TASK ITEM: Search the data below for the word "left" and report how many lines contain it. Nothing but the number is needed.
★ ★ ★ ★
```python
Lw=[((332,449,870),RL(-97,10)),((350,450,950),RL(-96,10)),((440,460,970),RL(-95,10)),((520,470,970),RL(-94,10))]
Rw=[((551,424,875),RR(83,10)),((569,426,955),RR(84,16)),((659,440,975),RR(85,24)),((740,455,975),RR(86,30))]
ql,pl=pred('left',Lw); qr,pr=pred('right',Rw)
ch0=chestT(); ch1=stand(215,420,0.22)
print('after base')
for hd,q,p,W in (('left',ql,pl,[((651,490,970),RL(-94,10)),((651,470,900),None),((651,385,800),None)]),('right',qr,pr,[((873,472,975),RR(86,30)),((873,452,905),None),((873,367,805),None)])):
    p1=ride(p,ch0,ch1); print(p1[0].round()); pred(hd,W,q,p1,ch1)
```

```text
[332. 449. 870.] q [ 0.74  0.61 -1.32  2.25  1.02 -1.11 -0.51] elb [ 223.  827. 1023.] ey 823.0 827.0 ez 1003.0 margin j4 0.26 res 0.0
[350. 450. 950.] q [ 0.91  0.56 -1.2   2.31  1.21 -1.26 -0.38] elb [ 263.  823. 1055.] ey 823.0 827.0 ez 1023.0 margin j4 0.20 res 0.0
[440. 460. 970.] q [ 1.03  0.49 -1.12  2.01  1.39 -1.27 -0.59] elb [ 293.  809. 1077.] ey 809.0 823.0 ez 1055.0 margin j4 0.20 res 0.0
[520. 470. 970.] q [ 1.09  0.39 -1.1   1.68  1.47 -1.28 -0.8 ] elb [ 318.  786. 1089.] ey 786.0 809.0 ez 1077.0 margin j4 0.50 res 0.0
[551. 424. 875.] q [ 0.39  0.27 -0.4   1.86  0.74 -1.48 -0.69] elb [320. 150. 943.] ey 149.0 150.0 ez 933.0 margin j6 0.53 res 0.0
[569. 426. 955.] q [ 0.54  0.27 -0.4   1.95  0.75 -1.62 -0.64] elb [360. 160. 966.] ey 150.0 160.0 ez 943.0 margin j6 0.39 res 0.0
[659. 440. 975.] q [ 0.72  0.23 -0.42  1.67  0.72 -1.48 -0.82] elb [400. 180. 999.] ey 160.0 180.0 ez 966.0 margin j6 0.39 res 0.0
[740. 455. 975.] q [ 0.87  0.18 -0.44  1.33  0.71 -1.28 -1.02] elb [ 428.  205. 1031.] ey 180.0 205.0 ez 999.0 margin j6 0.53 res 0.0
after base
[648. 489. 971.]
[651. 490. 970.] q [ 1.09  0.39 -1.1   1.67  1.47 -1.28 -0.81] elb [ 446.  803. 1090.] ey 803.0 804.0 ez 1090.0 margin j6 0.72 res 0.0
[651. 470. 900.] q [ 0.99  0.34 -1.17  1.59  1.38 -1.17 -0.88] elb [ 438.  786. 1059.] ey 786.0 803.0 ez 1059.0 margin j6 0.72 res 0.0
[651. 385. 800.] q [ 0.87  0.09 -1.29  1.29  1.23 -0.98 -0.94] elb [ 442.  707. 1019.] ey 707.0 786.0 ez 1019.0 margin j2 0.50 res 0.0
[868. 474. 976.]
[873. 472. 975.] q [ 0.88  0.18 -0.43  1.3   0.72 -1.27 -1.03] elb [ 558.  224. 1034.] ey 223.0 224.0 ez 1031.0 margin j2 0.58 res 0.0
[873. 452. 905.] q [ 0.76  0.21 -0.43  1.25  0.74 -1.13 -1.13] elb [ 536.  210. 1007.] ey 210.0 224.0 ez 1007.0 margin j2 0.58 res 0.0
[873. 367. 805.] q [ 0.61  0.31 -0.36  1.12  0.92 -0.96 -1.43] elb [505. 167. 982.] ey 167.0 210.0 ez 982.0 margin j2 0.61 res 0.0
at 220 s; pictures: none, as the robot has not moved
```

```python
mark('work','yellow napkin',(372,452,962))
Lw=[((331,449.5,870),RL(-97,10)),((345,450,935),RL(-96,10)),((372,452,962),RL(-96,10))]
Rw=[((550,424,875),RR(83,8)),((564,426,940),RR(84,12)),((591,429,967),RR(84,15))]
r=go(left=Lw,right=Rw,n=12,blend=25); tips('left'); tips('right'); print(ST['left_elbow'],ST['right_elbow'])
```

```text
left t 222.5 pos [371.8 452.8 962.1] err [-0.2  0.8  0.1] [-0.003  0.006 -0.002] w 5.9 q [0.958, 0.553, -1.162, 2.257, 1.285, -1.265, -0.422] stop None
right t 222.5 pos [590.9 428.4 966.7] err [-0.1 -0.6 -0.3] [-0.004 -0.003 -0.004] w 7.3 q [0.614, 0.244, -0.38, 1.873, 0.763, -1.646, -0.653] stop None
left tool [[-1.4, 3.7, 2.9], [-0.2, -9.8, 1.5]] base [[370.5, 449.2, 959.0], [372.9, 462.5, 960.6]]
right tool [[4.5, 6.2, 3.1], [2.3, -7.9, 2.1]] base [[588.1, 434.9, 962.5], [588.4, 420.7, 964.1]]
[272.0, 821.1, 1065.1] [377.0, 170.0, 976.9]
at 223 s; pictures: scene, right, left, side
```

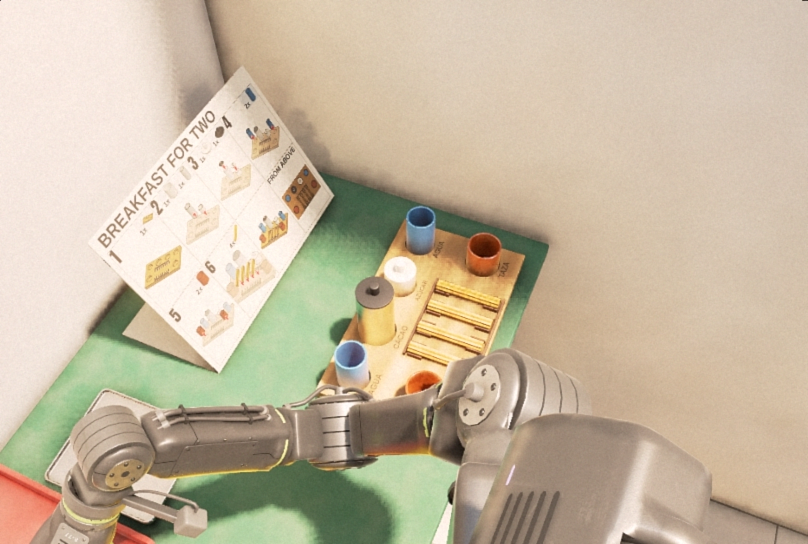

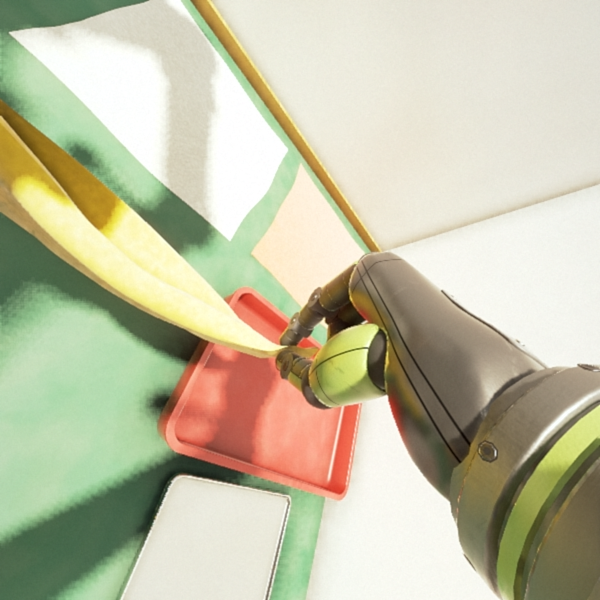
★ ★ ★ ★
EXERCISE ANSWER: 6